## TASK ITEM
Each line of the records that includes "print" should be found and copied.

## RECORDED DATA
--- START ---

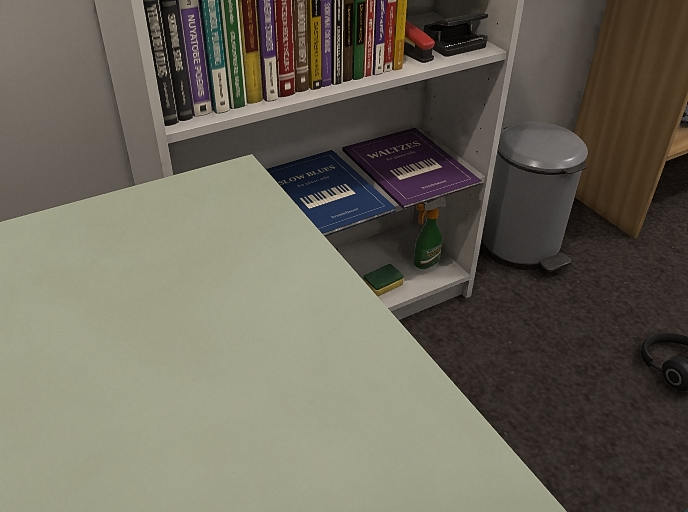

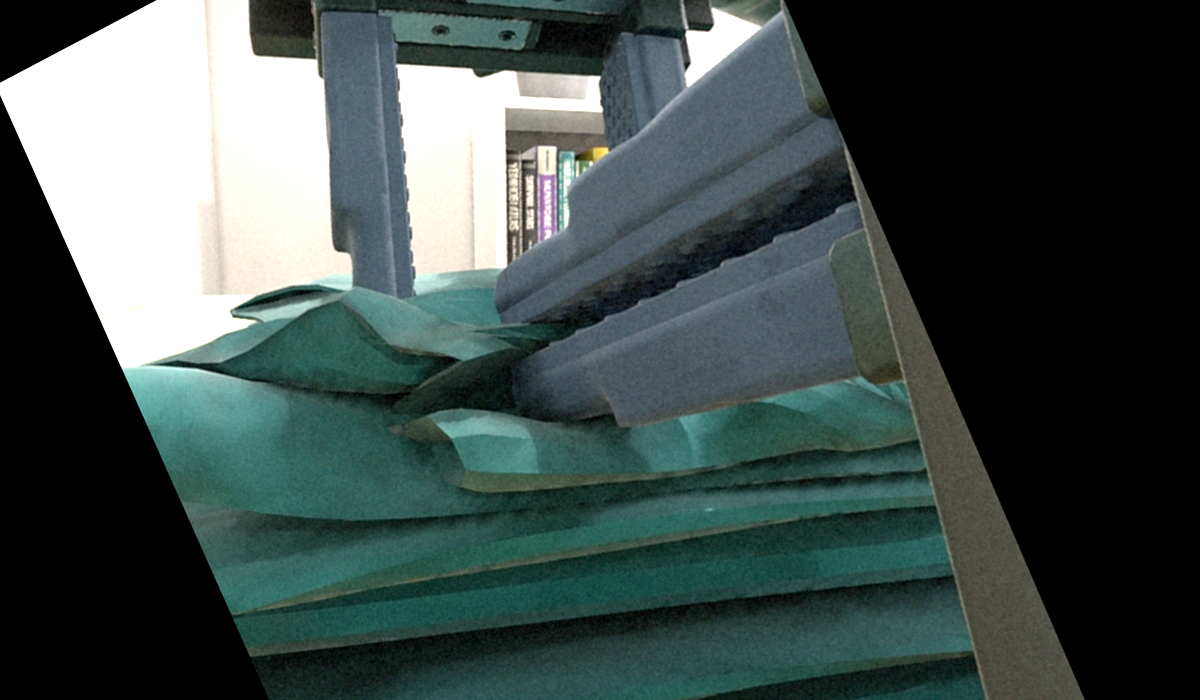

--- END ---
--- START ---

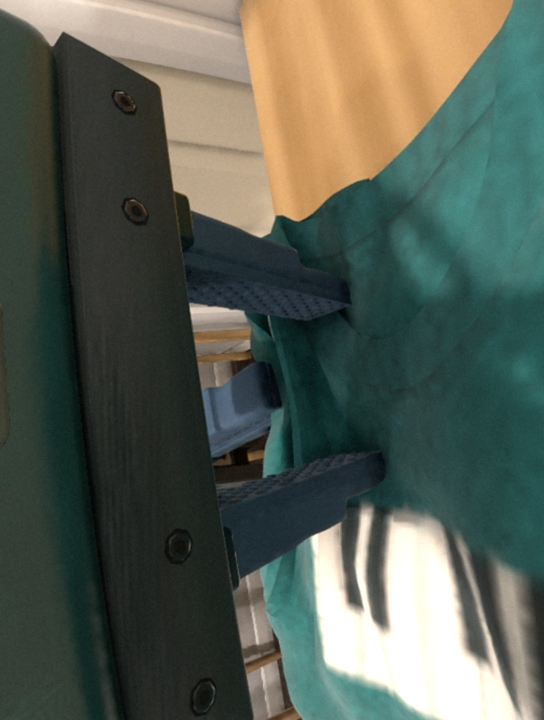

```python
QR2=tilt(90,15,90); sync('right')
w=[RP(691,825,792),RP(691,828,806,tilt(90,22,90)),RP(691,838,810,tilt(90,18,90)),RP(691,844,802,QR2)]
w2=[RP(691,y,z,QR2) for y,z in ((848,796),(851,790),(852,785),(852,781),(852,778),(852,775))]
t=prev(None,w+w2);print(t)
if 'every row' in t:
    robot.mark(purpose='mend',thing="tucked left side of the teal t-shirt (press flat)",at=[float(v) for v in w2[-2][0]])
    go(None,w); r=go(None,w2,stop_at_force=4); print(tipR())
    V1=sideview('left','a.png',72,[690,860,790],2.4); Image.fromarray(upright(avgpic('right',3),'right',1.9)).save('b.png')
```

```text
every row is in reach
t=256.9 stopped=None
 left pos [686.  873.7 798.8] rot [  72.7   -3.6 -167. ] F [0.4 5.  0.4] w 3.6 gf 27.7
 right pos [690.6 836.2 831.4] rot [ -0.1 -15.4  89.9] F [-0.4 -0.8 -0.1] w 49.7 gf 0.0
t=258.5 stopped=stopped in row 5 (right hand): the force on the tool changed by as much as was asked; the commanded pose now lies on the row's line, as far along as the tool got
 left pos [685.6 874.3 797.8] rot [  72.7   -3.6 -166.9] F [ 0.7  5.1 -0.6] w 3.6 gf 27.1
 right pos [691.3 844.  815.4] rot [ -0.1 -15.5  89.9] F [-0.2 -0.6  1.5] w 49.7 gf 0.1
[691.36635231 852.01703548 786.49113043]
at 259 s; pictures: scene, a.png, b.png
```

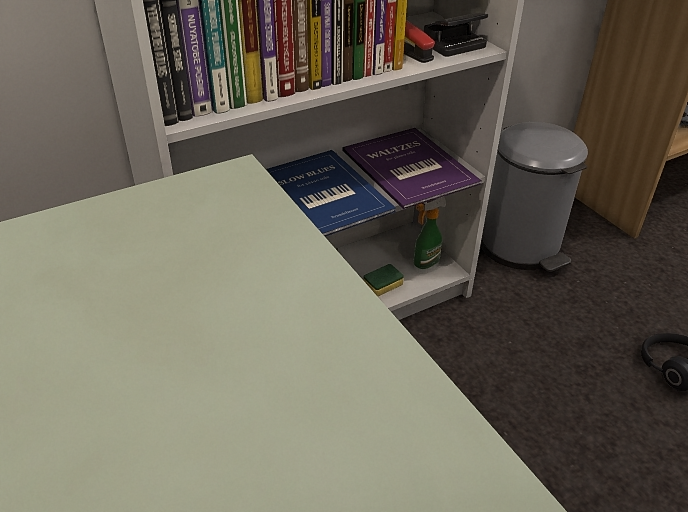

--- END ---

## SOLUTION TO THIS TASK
t=prev(None,w+w2);print(t)
    go(None,w); r=go(None,w2,stop_at_force=4); print(tipR())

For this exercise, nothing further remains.